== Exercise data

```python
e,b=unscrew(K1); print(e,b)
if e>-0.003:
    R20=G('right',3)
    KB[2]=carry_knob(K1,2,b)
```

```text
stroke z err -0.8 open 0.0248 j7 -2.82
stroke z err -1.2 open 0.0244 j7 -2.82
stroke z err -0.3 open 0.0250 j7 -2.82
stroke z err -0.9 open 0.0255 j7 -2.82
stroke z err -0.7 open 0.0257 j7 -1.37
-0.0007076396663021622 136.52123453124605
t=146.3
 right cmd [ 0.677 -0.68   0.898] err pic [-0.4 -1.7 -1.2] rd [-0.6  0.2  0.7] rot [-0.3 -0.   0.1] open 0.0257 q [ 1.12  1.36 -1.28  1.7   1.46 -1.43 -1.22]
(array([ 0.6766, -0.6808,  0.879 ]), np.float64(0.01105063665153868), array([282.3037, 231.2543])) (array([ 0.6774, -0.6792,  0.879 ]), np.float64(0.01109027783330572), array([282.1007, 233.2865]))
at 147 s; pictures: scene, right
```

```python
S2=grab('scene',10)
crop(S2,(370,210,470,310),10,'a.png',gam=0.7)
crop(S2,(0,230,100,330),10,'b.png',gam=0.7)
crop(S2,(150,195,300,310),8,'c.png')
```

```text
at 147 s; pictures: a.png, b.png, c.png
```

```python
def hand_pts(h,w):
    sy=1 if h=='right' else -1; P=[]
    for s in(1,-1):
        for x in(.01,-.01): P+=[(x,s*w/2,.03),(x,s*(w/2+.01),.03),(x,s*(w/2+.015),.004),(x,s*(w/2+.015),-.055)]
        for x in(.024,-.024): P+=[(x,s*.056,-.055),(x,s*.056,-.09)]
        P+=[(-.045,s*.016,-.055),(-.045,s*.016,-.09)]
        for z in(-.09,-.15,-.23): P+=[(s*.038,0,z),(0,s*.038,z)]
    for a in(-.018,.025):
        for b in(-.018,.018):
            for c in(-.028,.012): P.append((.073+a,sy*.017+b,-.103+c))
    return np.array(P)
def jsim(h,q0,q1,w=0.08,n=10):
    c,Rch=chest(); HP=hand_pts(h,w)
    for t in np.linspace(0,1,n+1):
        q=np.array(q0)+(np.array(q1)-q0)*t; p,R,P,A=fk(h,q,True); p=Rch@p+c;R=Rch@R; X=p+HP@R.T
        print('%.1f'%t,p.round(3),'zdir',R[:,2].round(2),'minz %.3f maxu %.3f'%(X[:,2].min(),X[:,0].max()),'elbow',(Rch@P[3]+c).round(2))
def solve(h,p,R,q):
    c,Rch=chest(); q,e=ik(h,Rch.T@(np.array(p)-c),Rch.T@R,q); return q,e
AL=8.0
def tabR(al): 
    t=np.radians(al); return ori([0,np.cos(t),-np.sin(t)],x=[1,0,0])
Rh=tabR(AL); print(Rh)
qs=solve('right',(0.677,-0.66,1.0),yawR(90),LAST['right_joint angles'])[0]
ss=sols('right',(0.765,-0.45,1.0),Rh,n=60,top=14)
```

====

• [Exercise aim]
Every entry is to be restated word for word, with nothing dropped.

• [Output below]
```python
e,b=unscrew(K1); print(e,b)
if e>-0.003:
    R20=G('right',3)
    KB[2]=carry_knob(K1,2,b)
```

```text
stroke z err -0.8 open 0.0248 j7 -2.82
stroke z err -1.2 open 0.0244 j7 -2.82
stroke z err -0.3 open 0.0250 j7 -2.82
stroke z err -0.9 open 0.0255 j7 -2.82
stroke z err -0.7 open 0.0257 j7 -1.37
-0.0007076396663021622 136.52123453124605
t=146.3
 right cmd [ 0.677 -0.68   0.898] err pic [-0.4 -1.7 -1.2] rd [-0.6  0.2  0.7] rot [-0.3 -0.   0.1] open 0.0257 q [ 1.12  1.36 -1.28  1.7   1.46 -1.43 -1.22]
(array([ 0.6766, -0.6808,  0.879 ]), np.float64(0.01105063665153868), array([282.3037, 231.2543])) (array([ 0.6774, -0.6792,  0.879 ]), np.float64(0.01109027783330572), array([282.1007, 233.2865]))
at 147 s; pictures: scene, right
```

```python
S2=grab('scene',10)
crop(S2,(370,210,470,310),10,'a.png',gam=0.7)
crop(S2,(0,230,100,330),10,'b.png',gam=0.7)
crop(S2,(150,195,300,310),8,'c.png')
```

```text
at 147 s; pictures: a.png, b.png, c.png
```

```python
def hand_pts(h,w):
    sy=1 if h=='right' else -1; P=[]
    for s in(1,-1):
        for x in(.01,-.01): P+=[(x,s*w/2,.03),(x,s*(w/2+.01),.03),(x,s*(w/2+.015),.004),(x,s*(w/2+.015),-.055)]
        for x in(.024,-.024): P+=[(x,s*.056,-.055),(x,s*.056,-.09)]
        P+=[(-.045,s*.016,-.055),(-.045,s*.016,-.09)]
        for z in(-.09,-.15,-.23): P+=[(s*.038,0,z),(0,s*.038,z)]
    for a in(-.018,.025):
        for b in(-.018,.018):
            for c in(-.028,.012): P.append((.073+a,sy*.017+b,-.103+c))
    return np.array(P)
def jsim(h,q0,q1,w=0.08,n=10):
    c,Rch=chest(); HP=hand_pts(h,w)
    for t in np.linspace(0,1,n+1):
        q=np.array(q0)+(np.array(q1)-q0)*t; p,R,P,A=fk(h,q,True); p=Rch@p+c;R=Rch@R; X=p+HP@R.T
        print('%.1f'%t,p.round(3),'zdir',R[:,2].round(2),'minz %.3f maxu %.3f'%(X[:,2].min(),X[:,0].max()),'elbow',(Rch@P[3]+c).round(2))
def solve(h,p,R,q):
    c,Rch=chest(); q,e=ik(h,Rch.T@(np.array(p)-c),Rch.T@R,q); return q,e
AL=8.0
def tabR(al): 
    t=np.radians(al); return ori([0,np.cos(t),-np.sin(t)],x=[1,0,0])
Rh=tabR(AL); print(Rh)
qs=solve('right',(0.677,-0.66,1.0),yawR(90),LAST['right_joint angles'])[0]
ss=sols('right',(0.765,-0.45,1.0),Rh,n=60,top=14)
```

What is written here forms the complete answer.